Thursday, February 15, 2007

Under the Eiffel Tower

Avenue Montaigne unfolds and concludes under the sign of the Eiffel Tower. What more perfect visual metonym for Paris, an ideal blend of austere modernity and a certain baroque passion, of lacy tracery constructed out of tempered steel. Yet Daniéle Thompson’s film, which opens today, is about the difficulties of accommodating oneself to the ultimate urban reality, the relentless forward motion of time that drives modern cities.

The film itself has a certain clockwork inevitability, from its opening montage of the city moving from night to the workday but, to Thompson’s credit, that inevitability never becomes predictability and she never yields to the temptations of melodrama or – for the most part – broad farce. The latter is rather surprising, given the presence of Valerie Lemercier in one of the central roles, a TV soap star playing in a Feydeau farce while desperately trying to get cast in an American megaproduction on the lives of Sartre and de Beauvoir.

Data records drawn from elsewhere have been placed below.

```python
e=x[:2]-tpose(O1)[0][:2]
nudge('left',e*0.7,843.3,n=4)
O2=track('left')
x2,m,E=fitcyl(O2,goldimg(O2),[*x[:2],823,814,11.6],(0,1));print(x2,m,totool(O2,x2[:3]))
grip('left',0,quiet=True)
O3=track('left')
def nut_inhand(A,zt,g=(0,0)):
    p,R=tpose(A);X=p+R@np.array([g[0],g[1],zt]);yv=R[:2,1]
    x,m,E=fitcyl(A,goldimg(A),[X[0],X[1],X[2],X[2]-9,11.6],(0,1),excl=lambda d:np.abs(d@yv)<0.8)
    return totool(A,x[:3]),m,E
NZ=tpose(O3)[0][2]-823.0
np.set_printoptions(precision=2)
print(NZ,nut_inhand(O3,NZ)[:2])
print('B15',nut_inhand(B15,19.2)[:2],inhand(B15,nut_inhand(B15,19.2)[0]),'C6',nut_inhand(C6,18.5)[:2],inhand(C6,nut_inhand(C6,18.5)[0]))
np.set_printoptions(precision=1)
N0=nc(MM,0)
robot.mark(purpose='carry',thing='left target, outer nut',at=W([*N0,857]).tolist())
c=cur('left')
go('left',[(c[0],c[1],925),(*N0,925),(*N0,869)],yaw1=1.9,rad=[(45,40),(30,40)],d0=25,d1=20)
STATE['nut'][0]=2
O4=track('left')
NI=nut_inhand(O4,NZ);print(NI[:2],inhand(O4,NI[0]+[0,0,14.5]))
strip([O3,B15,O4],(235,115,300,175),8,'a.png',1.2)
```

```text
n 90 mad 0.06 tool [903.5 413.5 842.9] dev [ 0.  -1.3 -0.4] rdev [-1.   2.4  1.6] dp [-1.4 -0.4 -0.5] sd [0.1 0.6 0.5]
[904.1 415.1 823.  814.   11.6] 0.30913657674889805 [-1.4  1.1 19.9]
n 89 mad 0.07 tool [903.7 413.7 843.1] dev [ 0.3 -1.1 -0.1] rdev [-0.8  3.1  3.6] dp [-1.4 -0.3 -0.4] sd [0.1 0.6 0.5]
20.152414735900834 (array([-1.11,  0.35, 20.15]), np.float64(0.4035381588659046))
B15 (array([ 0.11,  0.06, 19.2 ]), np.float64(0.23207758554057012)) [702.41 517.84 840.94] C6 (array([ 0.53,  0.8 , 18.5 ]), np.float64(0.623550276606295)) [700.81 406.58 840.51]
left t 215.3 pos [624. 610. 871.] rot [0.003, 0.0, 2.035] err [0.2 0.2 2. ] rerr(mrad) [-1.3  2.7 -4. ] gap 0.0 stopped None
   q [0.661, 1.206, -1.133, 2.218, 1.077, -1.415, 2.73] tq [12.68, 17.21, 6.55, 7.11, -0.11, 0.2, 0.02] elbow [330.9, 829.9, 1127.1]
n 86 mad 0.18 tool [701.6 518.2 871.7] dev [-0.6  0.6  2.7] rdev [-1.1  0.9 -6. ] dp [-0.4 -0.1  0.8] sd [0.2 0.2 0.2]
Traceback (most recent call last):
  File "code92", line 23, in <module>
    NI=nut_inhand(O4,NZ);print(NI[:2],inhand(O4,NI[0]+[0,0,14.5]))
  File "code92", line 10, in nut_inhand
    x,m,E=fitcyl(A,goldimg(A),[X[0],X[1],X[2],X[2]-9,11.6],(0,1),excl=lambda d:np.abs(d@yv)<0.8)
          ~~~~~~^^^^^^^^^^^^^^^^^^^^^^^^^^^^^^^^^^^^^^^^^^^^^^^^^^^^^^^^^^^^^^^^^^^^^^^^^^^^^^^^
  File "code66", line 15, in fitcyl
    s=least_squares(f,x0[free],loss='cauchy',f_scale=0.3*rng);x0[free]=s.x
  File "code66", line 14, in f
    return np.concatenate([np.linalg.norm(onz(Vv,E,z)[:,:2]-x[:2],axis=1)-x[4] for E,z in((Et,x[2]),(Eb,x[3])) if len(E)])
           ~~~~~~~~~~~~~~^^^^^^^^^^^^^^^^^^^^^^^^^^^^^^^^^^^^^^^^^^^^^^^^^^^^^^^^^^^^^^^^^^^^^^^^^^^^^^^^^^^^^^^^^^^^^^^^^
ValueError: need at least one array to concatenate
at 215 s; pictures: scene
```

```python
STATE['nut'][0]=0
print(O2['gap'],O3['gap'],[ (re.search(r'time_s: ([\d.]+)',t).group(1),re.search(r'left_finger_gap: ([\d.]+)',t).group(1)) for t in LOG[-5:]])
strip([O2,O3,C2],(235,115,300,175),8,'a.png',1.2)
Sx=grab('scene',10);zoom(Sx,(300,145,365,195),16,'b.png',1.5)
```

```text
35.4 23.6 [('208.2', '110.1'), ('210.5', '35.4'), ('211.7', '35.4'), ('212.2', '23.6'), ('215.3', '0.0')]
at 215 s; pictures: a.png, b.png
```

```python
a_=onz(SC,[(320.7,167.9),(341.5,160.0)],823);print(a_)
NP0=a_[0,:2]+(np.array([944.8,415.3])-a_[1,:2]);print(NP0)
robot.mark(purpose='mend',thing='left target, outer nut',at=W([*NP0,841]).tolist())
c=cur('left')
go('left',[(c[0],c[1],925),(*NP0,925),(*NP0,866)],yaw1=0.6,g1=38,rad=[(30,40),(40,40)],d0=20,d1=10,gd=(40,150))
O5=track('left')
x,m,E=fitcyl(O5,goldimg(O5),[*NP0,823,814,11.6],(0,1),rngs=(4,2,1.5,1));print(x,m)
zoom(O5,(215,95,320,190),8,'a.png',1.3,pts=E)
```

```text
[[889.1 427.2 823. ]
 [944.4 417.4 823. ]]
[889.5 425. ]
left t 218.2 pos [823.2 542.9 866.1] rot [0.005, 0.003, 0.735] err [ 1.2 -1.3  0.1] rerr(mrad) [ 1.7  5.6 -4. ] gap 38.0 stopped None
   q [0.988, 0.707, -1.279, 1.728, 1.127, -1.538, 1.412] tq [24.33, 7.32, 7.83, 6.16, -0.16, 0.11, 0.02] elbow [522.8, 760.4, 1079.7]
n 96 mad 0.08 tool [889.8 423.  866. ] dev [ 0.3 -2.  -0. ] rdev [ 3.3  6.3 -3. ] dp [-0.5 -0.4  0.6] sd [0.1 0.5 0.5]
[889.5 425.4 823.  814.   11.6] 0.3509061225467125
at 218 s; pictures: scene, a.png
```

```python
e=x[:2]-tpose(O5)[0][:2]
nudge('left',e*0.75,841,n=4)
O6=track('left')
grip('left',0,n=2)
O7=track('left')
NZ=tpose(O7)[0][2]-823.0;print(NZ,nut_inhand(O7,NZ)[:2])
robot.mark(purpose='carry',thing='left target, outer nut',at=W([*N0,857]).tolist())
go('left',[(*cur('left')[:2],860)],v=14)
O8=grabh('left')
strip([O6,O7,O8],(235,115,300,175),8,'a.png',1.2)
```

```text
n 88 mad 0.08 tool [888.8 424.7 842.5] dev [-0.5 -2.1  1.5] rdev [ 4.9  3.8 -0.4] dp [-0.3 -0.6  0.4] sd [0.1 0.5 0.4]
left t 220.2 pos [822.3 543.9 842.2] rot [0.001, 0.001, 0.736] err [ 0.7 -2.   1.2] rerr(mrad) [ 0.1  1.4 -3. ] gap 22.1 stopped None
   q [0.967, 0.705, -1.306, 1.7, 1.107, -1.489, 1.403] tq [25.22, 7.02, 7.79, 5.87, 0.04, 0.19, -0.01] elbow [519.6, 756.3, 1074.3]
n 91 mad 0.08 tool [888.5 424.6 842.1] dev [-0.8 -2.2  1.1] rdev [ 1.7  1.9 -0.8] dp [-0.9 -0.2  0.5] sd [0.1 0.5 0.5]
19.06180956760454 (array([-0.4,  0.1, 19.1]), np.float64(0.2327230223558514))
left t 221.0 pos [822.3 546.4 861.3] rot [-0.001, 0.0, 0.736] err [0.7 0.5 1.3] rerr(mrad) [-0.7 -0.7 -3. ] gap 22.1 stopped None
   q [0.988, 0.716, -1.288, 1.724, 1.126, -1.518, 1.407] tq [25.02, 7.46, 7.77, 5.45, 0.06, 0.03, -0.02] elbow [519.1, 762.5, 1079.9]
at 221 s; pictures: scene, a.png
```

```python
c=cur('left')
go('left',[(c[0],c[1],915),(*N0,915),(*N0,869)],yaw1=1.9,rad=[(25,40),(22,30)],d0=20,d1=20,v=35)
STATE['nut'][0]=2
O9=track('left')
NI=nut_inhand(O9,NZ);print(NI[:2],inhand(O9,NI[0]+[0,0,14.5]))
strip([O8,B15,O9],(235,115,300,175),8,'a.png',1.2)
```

That is one of four major plotlines the film juggles with pleasing deftness. Claude Brasseur (still looking like a ladykiller 51 years after his film debut, albeit a bit more rumpled) is a self-made millionaire who is unloading a lifetime’s worth of great art while struggling with his estranged son (Christopher Thompson, who co-wrote the film with his mother Daniéle); Albert Dupontel is a famous concert pianist who has reached a crossroads in his career and his marriage. What ties the film together, gently, is the presence of a young waitress recently hired in the bar tabac that all the characters frequent. Cécile De France who plays Jessica, the young lady in question, at first struck me as a competitor with Audrey Tatou in the “horrifyingly perky” contest, but unlike the irksome Ms. Tatou, she has more than two expressions and actually brings a nice native, naïve intelligence to the character.

The result is a thoroughly pleasant blend of gentle comedy and gentle melodrama, a decidedly charming couple of hours in the theater. (The theaters in question in New York City are the Lincoln Plaza and the Angelika.)